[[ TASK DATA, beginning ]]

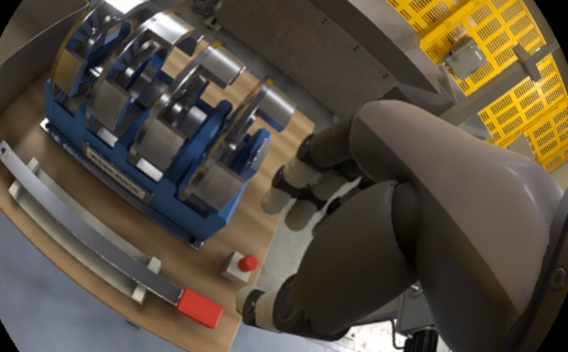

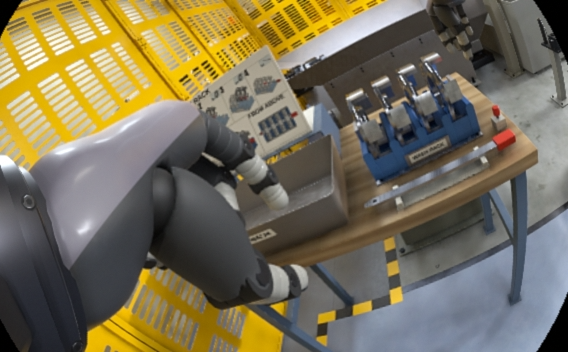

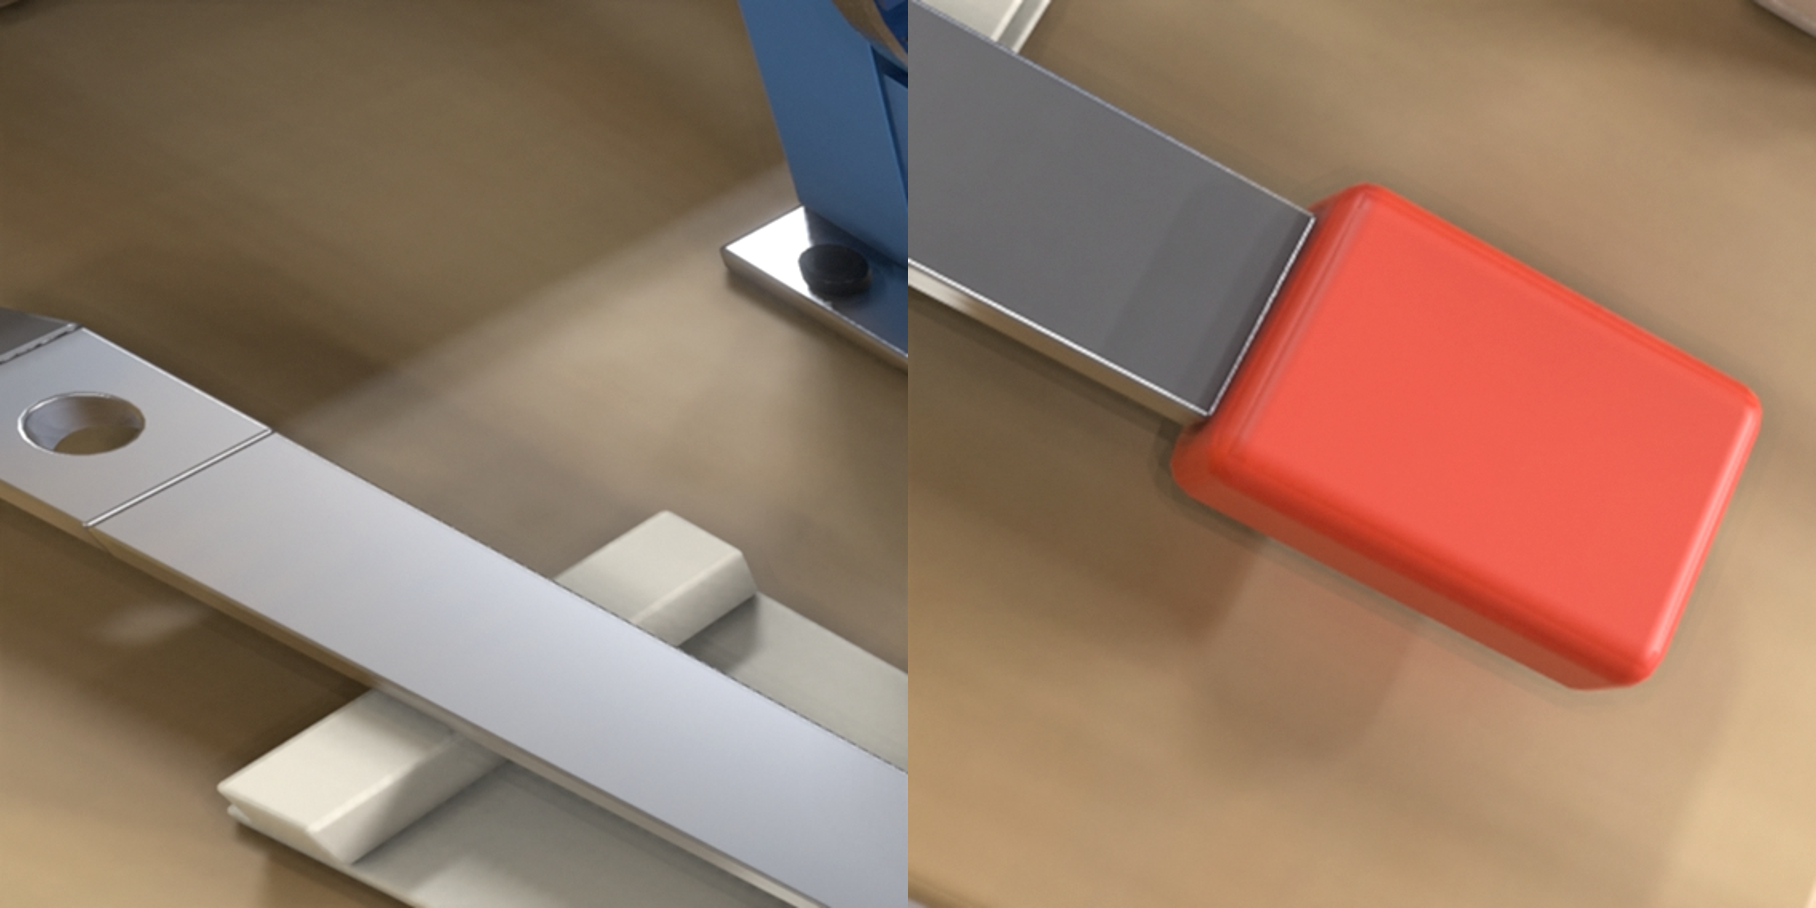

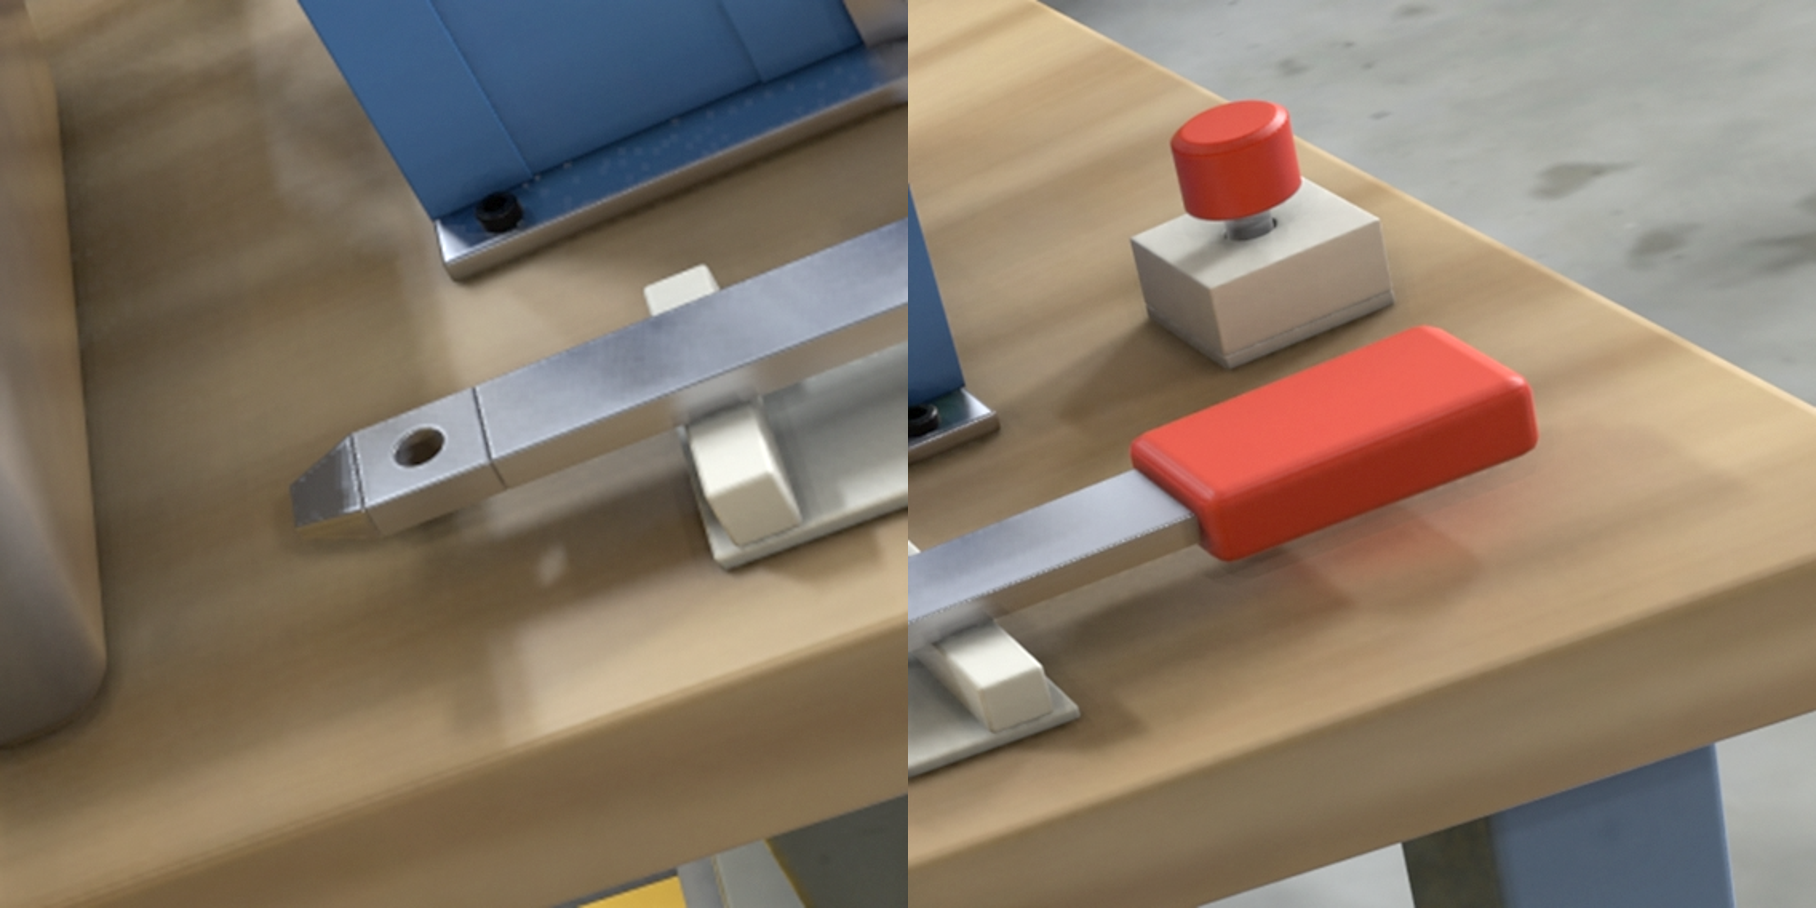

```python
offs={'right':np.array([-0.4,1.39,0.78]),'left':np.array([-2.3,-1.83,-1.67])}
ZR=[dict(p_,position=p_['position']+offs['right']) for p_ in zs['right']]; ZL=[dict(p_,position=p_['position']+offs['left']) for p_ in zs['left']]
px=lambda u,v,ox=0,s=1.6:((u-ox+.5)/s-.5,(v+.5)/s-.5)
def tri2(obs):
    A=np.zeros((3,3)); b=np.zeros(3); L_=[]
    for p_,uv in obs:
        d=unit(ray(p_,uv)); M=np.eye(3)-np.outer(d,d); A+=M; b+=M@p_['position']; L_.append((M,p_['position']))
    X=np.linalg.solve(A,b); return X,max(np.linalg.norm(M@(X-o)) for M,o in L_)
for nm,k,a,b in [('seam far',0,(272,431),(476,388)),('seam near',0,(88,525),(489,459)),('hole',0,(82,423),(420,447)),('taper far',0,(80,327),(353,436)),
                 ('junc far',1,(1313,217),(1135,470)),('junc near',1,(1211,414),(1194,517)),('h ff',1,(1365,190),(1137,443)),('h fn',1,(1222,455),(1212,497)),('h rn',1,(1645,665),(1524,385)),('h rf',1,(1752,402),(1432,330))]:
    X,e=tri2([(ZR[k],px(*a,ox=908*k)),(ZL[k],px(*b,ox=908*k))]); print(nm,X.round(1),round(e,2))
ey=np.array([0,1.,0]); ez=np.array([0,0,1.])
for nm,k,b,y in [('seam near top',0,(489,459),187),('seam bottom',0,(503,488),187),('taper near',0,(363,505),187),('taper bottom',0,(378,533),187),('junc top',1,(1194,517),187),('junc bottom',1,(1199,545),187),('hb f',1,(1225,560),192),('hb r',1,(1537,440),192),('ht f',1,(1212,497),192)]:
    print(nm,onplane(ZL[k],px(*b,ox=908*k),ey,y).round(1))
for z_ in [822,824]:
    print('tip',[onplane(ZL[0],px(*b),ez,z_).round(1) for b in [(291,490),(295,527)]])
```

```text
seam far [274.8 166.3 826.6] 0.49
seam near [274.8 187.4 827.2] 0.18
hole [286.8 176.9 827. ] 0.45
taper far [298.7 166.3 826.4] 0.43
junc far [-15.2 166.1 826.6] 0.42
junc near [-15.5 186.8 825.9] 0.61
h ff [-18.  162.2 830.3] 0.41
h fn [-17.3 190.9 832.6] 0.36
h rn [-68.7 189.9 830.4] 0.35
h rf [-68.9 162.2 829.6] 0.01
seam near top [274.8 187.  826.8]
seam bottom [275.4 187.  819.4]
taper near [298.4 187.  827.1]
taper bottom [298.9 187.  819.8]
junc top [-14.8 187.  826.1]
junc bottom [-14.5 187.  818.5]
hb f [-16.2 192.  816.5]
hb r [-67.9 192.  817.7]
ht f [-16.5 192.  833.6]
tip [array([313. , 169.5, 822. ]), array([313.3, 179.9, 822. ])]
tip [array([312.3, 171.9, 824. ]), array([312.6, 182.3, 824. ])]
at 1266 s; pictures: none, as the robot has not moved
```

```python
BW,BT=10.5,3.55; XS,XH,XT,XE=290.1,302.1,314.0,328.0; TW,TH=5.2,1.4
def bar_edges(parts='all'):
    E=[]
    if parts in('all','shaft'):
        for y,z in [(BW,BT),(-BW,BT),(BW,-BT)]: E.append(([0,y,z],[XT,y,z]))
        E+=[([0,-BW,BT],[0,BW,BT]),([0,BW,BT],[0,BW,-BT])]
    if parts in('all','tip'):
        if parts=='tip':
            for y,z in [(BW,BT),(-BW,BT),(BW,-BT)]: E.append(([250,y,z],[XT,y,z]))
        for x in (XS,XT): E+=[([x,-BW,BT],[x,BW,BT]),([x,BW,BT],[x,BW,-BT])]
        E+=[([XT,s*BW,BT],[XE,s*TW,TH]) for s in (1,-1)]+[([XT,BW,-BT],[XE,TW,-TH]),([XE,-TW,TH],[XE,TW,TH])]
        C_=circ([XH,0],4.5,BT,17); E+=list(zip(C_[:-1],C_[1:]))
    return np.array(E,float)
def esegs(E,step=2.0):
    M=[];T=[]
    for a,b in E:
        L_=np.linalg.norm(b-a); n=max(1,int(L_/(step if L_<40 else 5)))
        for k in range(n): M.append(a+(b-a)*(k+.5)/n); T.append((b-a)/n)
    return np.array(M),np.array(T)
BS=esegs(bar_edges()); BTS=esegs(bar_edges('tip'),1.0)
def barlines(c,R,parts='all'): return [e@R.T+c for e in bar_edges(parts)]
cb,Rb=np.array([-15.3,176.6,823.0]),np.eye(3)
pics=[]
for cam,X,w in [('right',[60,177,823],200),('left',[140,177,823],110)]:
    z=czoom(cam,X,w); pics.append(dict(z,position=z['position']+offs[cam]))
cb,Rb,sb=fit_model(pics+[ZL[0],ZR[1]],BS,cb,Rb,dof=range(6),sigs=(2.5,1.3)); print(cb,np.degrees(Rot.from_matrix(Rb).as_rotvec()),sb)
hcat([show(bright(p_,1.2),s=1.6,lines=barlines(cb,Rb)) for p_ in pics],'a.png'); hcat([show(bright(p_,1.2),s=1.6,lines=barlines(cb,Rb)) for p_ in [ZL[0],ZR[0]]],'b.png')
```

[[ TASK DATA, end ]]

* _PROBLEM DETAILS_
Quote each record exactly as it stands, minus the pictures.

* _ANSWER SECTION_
```python
offs={'right':np.array([-0.4,1.39,0.78]),'left':np.array([-2.3,-1.83,-1.67])}
ZR=[dict(p_,position=p_['position']+offs['right']) for p_ in zs['right']]; ZL=[dict(p_,position=p_['position']+offs['left']) for p_ in zs['left']]
px=lambda u,v,ox=0,s=1.6:((u-ox+.5)/s-.5,(v+.5)/s-.5)
def tri2(obs):
    A=np.zeros((3,3)); b=np.zeros(3); L_=[]
    for p_,uv in obs:
        d=unit(ray(p_,uv)); M=np.eye(3)-np.outer(d,d); A+=M; b+=M@p_['position']; L_.append((M,p_['position']))
    X=np.linalg.solve(A,b); return X,max(np.linalg.norm(M@(X-o)) for M,o in L_)
for nm,k,a,b in [('seam far',0,(272,431),(476,388)),('seam near',0,(88,525),(489,459)),('hole',0,(82,423),(420,447)),('taper far',0,(80,327),(353,436)),
                 ('junc far',1,(1313,217),(1135,470)),('junc near',1,(1211,414),(1194,517)),('h ff',1,(1365,190),(1137,443)),('h fn',1,(1222,455),(1212,497)),('h rn',1,(1645,665),(1524,385)),('h rf',1,(1752,402),(1432,330))]:
    X,e=tri2([(ZR[k],px(*a,ox=908*k)),(ZL[k],px(*b,ox=908*k))]); print(nm,X.round(1),round(e,2))
ey=np.array([0,1.,0]); ez=np.array([0,0,1.])
for nm,k,b,y in [('seam near top',0,(489,459),187),('seam bottom',0,(503,488),187),('taper near',0,(363,505),187),('taper bottom',0,(378,533),187),('junc top',1,(1194,517),187),('junc bottom',1,(1199,545),187),('hb f',1,(1225,560),192),('hb r',1,(1537,440),192),('ht f',1,(1212,497),192)]:
    print(nm,onplane(ZL[k],px(*b,ox=908*k),ey,y).round(1))
for z_ in [822,824]:
    print('tip',[onplane(ZL[0],px(*b),ez,z_).round(1) for b in [(291,490),(295,527)]])
```

```text
seam far [274.8 166.3 826.6] 0.49
seam near [274.8 187.4 827.2] 0.18
hole [286.8 176.9 827. ] 0.45
taper far [298.7 166.3 826.4] 0.43
junc far [-15.2 166.1 826.6] 0.42
junc near [-15.5 186.8 825.9] 0.61
h ff [-18.  162.2 830.3] 0.41
h fn [-17.3 190.9 832.6] 0.36
h rn [-68.7 189.9 830.4] 0.35
h rf [-68.9 162.2 829.6] 0.01
seam near top [274.8 187.  826.8]
seam bottom [275.4 187.  819.4]
taper near [298.4 187.  827.1]
taper bottom [298.9 187.  819.8]
junc top [-14.8 187.  826.1]
junc bottom [-14.5 187.  818.5]
hb f [-16.2 192.  816.5]
hb r [-67.9 192.  817.7]
ht f [-16.5 192.  833.6]
tip [array([313. , 169.5, 822. ]), array([313.3, 179.9, 822. ])]
tip [array([312.3, 171.9, 824. ]), array([312.6, 182.3, 824. ])]
at 1266 s; pictures: none, as the robot has not moved
```

```python
BW,BT=10.5,3.55; XS,XH,XT,XE=290.1,302.1,314.0,328.0; TW,TH=5.2,1.4
def bar_edges(parts='all'):
    E=[]
    if parts in('all','shaft'):
        for y,z in [(BW,BT),(-BW,BT),(BW,-BT)]: E.append(([0,y,z],[XT,y,z]))
        E+=[([0,-BW,BT],[0,BW,BT]),([0,BW,BT],[0,BW,-BT])]
    if parts in('all','tip'):
        if parts=='tip':
            for y,z in [(BW,BT),(-BW,BT),(BW,-BT)]: E.append(([250,y,z],[XT,y,z]))
        for x in (XS,XT): E+=[([x,-BW,BT],[x,BW,BT]),([x,BW,BT],[x,BW,-BT])]
        E+=[([XT,s*BW,BT],[XE,s*TW,TH]) for s in (1,-1)]+[([XT,BW,-BT],[XE,TW,-TH]),([XE,-TW,TH],[XE,TW,TH])]
        C_=circ([XH,0],4.5,BT,17); E+=list(zip(C_[:-1],C_[1:]))
    return np.array(E,float)
def esegs(E,step=2.0):
    M=[];T=[]
    for a,b in E:
        L_=np.linalg.norm(b-a); n=max(1,int(L_/(step if L_<40 else 5)))
        for k in range(n): M.append(a+(b-a)*(k+.5)/n); T.append((b-a)/n)
    return np.array(M),np.array(T)
BS=esegs(bar_edges()); BTS=esegs(bar_edges('tip'),1.0)
def barlines(c,R,parts='all'): return [e@R.T+c for e in bar_edges(parts)]
cb,Rb=np.array([-15.3,176.6,823.0]),np.eye(3)
pics=[]
for cam,X,w in [('right',[60,177,823],200),('left',[140,177,823],110)]:
    z=czoom(cam,X,w); pics.append(dict(z,position=z['position']+offs[cam]))
cb,Rb,sb=fit_model(pics+[ZL[0],ZR[1]],BS,cb,Rb,dof=range(6),sigs=(2.5,1.3)); print(cb,np.degrees(Rot.from_matrix(Rb).as_rotvec()),sb)
hcat([show(bright(p_,1.2),s=1.6,lines=barlines(cb,Rb)) for p_ in pics],'a.png'); hcat([show(bright(p_,1.2),s=1.6,lines=barlines(cb,Rb)) for p_ in [ZL[0],ZR[0]]],'b.png')
```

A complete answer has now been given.